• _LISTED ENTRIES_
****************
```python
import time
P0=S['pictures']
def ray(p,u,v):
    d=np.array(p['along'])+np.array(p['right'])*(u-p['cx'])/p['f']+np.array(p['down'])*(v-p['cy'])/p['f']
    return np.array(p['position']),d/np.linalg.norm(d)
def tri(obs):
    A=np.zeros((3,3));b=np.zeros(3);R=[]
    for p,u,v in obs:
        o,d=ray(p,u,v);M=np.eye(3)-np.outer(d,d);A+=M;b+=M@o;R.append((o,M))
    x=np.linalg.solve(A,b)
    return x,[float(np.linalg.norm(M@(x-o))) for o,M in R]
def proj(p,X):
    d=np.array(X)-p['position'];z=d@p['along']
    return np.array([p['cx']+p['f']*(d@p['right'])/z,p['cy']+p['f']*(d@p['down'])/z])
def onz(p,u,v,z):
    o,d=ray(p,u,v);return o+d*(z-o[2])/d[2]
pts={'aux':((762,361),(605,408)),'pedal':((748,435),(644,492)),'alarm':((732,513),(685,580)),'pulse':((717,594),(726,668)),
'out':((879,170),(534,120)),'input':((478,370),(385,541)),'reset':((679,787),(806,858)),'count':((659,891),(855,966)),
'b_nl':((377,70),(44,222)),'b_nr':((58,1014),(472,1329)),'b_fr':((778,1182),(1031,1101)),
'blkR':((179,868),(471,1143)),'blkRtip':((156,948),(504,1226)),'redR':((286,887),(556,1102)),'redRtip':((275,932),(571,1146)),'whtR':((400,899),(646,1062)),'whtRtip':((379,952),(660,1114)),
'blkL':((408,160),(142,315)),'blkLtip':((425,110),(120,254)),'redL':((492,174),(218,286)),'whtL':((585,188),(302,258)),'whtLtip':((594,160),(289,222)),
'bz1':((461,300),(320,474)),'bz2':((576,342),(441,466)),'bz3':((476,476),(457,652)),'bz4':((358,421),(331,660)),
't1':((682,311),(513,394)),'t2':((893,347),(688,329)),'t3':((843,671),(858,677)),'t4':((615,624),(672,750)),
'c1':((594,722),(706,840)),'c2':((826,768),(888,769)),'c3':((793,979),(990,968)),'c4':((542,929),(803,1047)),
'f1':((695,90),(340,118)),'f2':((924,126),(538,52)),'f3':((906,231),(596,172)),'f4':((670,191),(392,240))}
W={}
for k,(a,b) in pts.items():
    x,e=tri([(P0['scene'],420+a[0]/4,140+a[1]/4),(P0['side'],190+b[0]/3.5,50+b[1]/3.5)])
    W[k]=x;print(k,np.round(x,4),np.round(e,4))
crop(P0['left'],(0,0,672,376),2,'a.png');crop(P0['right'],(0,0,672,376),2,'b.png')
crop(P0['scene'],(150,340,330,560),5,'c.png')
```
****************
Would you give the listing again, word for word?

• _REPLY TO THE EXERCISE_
```python
import time
P0=S['pictures']
def ray(p,u,v):
    d=np.array(p['along'])+np.array(p['right'])*(u-p['cx'])/p['f']+np.array(p['down'])*(v-p['cy'])/p['f']
    return np.array(p['position']),d/np.linalg.norm(d)
def tri(obs):
    A=np.zeros((3,3));b=np.zeros(3);R=[]
    for p,u,v in obs:
        o,d=ray(p,u,v);M=np.eye(3)-np.outer(d,d);A+=M;b+=M@o;R.append((o,M))
    x=np.linalg.solve(A,b)
    return x,[float(np.linalg.norm(M@(x-o))) for o,M in R]
def proj(p,X):
    d=np.array(X)-p['position'];z=d@p['along']
    return np.array([p['cx']+p['f']*(d@p['right'])/z,p['cy']+p['f']*(d@p['down'])/z])
def onz(p,u,v,z):
    o,d=ray(p,u,v);return o+d*(z-o[2])/d[2]
pts={'aux':((762,361),(605,408)),'pedal':((748,435),(644,492)),'alarm':((732,513),(685,580)),'pulse':((717,594),(726,668)),
'out':((879,170),(534,120)),'input':((478,370),(385,541)),'reset':((679,787),(806,858)),'count':((659,891),(855,966)),
'b_nl':((377,70),(44,222)),'b_nr':((58,1014),(472,1329)),'b_fr':((778,1182),(1031,1101)),
'blkR':((179,868),(471,1143)),'blkRtip':((156,948),(504,1226)),'redR':((286,887),(556,1102)),'redRtip':((275,932),(571,1146)),'whtR':((400,899),(646,1062)),'whtRtip':((379,952),(660,1114)),
'blkL':((408,160),(142,315)),'blkLtip':((425,110),(120,254)),'redL':((492,174),(218,286)),'whtL':((585,188),(302,258)),'whtLtip':((594,160),(289,222)),
'bz1':((461,300),(320,474)),'bz2':((576,342),(441,466)),'bz3':((476,476),(457,652)),'bz4':((358,421),(331,660)),
't1':((682,311),(513,394)),'t2':((893,347),(688,329)),'t3':((843,671),(858,677)),'t4':((615,624),(672,750)),
'c1':((594,722),(706,840)),'c2':((826,768),(888,769)),'c3':((793,979),(990,968)),'c4':((542,929),(803,1047)),
'f1':((695,90),(340,118)),'f2':((924,126),(538,52)),'f3':((906,231),(596,172)),'f4':((670,191),(392,240))}
W={}
for k,(a,b) in pts.items():
    x,e=tri([(P0['scene'],420+a[0]/4,140+a[1]/4),(P0['side'],190+b[0]/3.5,50+b[1]/3.5)])
    W[k]=x;print(k,np.round(x,4),np.round(e,4))
crop(P0['left'],(0,0,672,376),2,'a.png');crop(P0['right'],(0,0,672,376),2,'b.png')
crop(P0['scene'],(150,340,330,560),5,'c.png')
```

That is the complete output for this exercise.